Cuando una banda como Coroner vuelve con un disco nuevo después de tantos años, lo normal es acercarse con una mezcla de ilusión y miedo. Ilusión porque hablamos de una de esas bandas que siempre fueron por libre, que nunca encajaron del todo en el thrash tradicional y que se ganaron su estatus a base de mucha personalidad y trabajo. Y miedo porque, seamos sinceros, muchas “segundas partes” acaban sonando más a trámite que a necesidad.
Por suerte, Dissonance Theory es uno de los regresos más sólidos que recuerdo, después de treinta y dos años desde su último álbum, que se dice pronto.
Para quien no los conozca, Coroner son una banda suiza de Zúrich y uno de esos nombres que en el thrash siempre han tenido aura de culto: no fueron los más vendedores, pero sí de los más respetados por músicos y fans con oído fino, con sólo cinco discos de estudio de larga duración, hasta su regreso con el disco protagonista de esta semana. Arrancaron en 1985 y su sonido siempre ha ido más allá del thrash directo: velocidad, precisión quirúrgica, estructuras raras, frialdad casi mecánica, detalles progresivos, jazz, algo de avant-garde y una oscuridad muy particular.
Desde los primeros minutos, Dissonance Theory deja claro que Coroner no ha vuelto para fabricar un álbum de thrash técnico de manual. Aquí está su ADN, por supuesto: riffs retorcidos, estructuras poco previsibles, ese punto frío y cerebral tan suyo, y una manera de construir las canciones que exige atención. El disco suena a Coroner en 2025, con todo lo que eso implica.

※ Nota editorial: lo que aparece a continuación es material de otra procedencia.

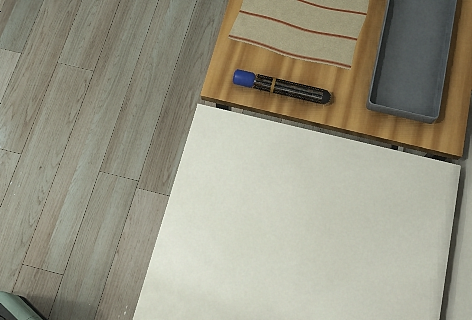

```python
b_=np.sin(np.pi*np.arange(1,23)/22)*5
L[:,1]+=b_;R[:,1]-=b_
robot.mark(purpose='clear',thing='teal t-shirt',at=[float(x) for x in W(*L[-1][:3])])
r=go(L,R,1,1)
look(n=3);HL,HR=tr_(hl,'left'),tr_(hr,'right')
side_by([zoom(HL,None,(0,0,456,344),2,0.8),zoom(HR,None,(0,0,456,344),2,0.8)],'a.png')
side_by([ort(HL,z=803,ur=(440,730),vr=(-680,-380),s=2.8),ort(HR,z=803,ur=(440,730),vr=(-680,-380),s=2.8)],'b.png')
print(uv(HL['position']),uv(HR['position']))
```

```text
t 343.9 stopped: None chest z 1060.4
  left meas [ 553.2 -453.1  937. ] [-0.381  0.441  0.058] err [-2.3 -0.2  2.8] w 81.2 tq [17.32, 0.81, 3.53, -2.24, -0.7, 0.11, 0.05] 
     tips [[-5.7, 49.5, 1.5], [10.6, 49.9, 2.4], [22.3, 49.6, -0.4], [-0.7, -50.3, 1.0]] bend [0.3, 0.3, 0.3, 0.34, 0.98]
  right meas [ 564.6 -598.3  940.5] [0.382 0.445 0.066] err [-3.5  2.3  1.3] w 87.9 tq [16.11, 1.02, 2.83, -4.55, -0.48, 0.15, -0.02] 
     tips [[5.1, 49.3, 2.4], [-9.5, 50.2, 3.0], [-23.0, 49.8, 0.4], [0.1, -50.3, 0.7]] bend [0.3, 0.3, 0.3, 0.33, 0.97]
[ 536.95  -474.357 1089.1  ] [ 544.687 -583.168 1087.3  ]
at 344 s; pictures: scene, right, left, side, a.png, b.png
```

La guitarra de Tommy Vetterli vuelve a ser una auténtica máquina de precisión. Cada riff parece colocado con mala idea, como si la banda quisiera causar justo un poco de desasosiego. Hay momentos en los que las canciones se retuercen, frenan, vuelven a arrancar y te dejan con esa sensación tan típica de Coroner: no sabes exactamente hacia dónde van, pero quieres seguir el viaje, con un billete en primera clase.
Ron Broder mantiene ese tono seco y áspero que le pega perfectamente a la música. No es una voz de grandes alardes, ni falta que hace. Su forma de cantar encaja con esa atmósfera mecánica, tensa y algo oscura que recorre todo el álbum. Y Diego Rapacchietti a la batería cumple un papel clave: aporta pegada, precisión y movimiento sin romper nunca el carácter quirúrgico del grupo.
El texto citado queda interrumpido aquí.